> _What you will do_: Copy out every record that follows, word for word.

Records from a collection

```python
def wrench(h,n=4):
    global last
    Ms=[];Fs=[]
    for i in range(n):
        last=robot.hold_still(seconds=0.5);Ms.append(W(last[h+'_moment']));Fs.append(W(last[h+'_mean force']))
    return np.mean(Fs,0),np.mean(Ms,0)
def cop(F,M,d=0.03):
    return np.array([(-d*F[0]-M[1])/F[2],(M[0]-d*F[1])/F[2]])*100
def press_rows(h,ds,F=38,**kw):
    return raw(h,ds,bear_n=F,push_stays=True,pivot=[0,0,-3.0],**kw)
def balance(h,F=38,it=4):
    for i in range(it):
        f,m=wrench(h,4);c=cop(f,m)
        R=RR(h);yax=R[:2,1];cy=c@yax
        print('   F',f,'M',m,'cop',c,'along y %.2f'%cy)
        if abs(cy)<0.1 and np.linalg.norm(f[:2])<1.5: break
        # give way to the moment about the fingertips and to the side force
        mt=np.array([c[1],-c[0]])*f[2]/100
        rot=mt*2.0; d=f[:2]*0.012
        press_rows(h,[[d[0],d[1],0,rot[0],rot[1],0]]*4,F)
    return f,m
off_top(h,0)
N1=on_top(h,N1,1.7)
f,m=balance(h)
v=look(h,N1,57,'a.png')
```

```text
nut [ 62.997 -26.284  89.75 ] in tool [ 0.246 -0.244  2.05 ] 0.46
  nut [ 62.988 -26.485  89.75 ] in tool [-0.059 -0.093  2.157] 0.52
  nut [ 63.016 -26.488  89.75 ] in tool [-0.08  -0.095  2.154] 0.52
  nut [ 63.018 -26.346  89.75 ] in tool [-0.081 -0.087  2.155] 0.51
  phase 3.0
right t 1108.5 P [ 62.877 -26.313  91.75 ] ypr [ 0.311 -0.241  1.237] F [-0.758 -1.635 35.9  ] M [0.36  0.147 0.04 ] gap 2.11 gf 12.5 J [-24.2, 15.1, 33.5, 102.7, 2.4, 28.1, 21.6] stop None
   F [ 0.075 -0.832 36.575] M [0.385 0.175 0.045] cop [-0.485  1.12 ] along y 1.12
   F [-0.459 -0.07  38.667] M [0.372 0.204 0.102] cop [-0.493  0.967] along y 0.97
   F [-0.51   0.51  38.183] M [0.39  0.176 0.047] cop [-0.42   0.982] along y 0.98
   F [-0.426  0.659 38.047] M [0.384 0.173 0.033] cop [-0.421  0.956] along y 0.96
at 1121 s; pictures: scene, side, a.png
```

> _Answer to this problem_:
```python
def wrench(h,n=4):
    global last
    Ms=[];Fs=[]
    for i in range(n):
        last=robot.hold_still(seconds=0.5);Ms.append(W(last[h+'_moment']));Fs.append(W(last[h+'_mean force']))
    return np.mean(Fs,0),np.mean(Ms,0)
def cop(F,M,d=0.03):
    return np.array([(-d*F[0]-M[1])/F[2],(M[0]-d*F[1])/F[2]])*100
def press_rows(h,ds,F=38,**kw):
    return raw(h,ds,bear_n=F,push_stays=True,pivot=[0,0,-3.0],**kw)
def balance(h,F=38,it=4):
    for i in range(it):
        f,m=wrench(h,4);c=cop(f,m)
        R=RR(h);yax=R[:2,1];cy=c@yax
        print('   F',f,'M',m,'cop',c,'along y %.2f'%cy)
        if abs(cy)<0.1 and np.linalg.norm(f[:2])<1.5: break
        # give way to the moment about the fingertips and to the side force
        mt=np.array([c[1],-c[0]])*f[2]/100
        rot=mt*2.0; d=f[:2]*0.012
        press_rows(h,[[d[0],d[1],0,rot[0],rot[1],0]]*4,F)
    return f,m
off_top(h,0)
N1=on_top(h,N1,1.7)
f,m=balance(h)
v=look(h,N1,57,'a.png')
```

```text
nut [ 62.997 -26.284  89.75 ] in tool [ 0.246 -0.244  2.05 ] 0.46
  nut [ 62.988 -26.485  89.75 ] in tool [-0.059 -0.093  2.157] 0.52
  nut [ 63.016 -26.488  89.75 ] in tool [-0.08  -0.095  2.154] 0.52
  nut [ 63.018 -26.346  89.75 ] in tool [-0.081 -0.087  2.155] 0.51
  phase 3.0
right t 1108.5 P [ 62.877 -26.313  91.75 ] ypr [ 0.311 -0.241  1.237] F [-0.758 -1.635 35.9  ] M [0.36  0.147 0.04 ] gap 2.11 gf 12.5 J [-24.2, 15.1, 33.5, 102.7, 2.4, 28.1, 21.6] stop None
   F [ 0.075 -0.832 36.575] M [0.385 0.175 0.045] cop [-0.485  1.12 ] along y 1.12
   F [-0.459 -0.07  38.667] M [0.372 0.204 0.102] cop [-0.493  0.967] along y 0.97
   F [-0.51   0.51  38.183] M [0.39  0.176 0.047] cop [-0.42   0.982] along y 0.98
   F [-0.426  0.659 38.047] M [0.384 0.173 0.033] cop [-0.421  0.956] along y 0.96
at 1121 s; pictures: scene, side, a.png
```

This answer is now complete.